Fala-se muito em tolerância.
Apregoa-se a necessidade desse preceito cristão.
Escreve-se sobre o valor de tão nobre auxiliar do amor.
Pouco, porém, se vive a mensagem da tolerância.
Sem ela, todos sabem, a própria beleza ressuma tristeza, e o cálice de licor do êxito se converte em taça de amargura, onde o tédio se demora.
No entanto, à hora de praticá-la, alega-se dificuldade.
Se alguém fere por ser doente, diz-se: "Não devemos permitir a ofensa para que o ultraje não domine".
Este emporcalha o chão por ser ignorante; aquele insiste no pedido porque é bronco; outro molesta, sem saber o que faz; outrem persegue, dominado pela própria infelicidade; alguém atropela, vencido por forças satanizantes; um erra por estupidez; mais outro desrespeita por viver num clima de animalidad e...
Todavia raros crentes e pugnadores da tolerância desculpam.
Justificando a atitude impiedosa, afirma-se que a exigência se faz necessária para que a ordem reine animando a disciplina.
Alguém se atrasa, e logo a maledicência açoita sem recordar a possibilidade de transtorno no tráfego.
O trajo não é digno, e imediatamente a censura fere, ignorando as circunstâncias que o modelaram.
O vizinho fala alto, e é classificado de mal-educado sem lembrar que pode ser um obsidiado.
O patrão é severo, e é tomado por algoz, esquecido de que ele também é servidor.
Toda reação nasce na conivência da razão, que se ajusta às justificativas da mente em desalinho.
Os que reagem perderam a força de agir.
Tolerância não é apenas um formoso roteiro teorizado: é uma diretriz atuante.
Sem os que erram, não se tem oportunidade de exercitar a tolerância. Como sabê-la constante, sem aqueles que a concitam à ação?

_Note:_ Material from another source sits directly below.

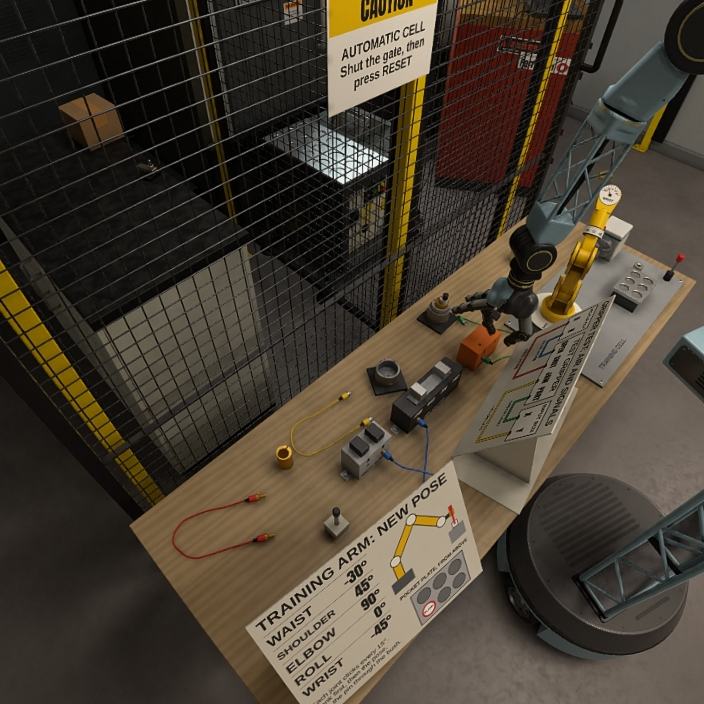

É imprescindível que haja descuidados e parvos, exigentes e sagazes, para que a tolerância possa fulgurar no coração.
Um santo piedoso, em excursão evangélica, foi assaltado por bandidos que lhe tomaram haveres.
Após espoliarem o modesto homem, expulsaram-no do caminho a pauladas...
Passados alguns minutos, eis que retornou o humilde e maltratado viajante.
Indagado por que retornava, respondeu que esquecera de entregar uma moeda de ouro, que guardava na bainha da túnica para uma necessidade futura, e que não fora removida...
E com a mais inocente atitude presenteou-a aos bandoleiros, seguindo, então, feliz e tranquilo.
Os bandidos, comovidos, se fizeram seus discípulos, após instarem com ela para que lhes falasse sobre a sua felicidade e a sua fé.
A tolerância perde e doa, sofre e desculpa e, parafraseando S.
Paulo, em torno da caridade, não se irrita, não maldiz, não sofre, não ultraja, não fere; ajuda sempre, disposta a servir, acendendo a clara luz do amor em todos os corações.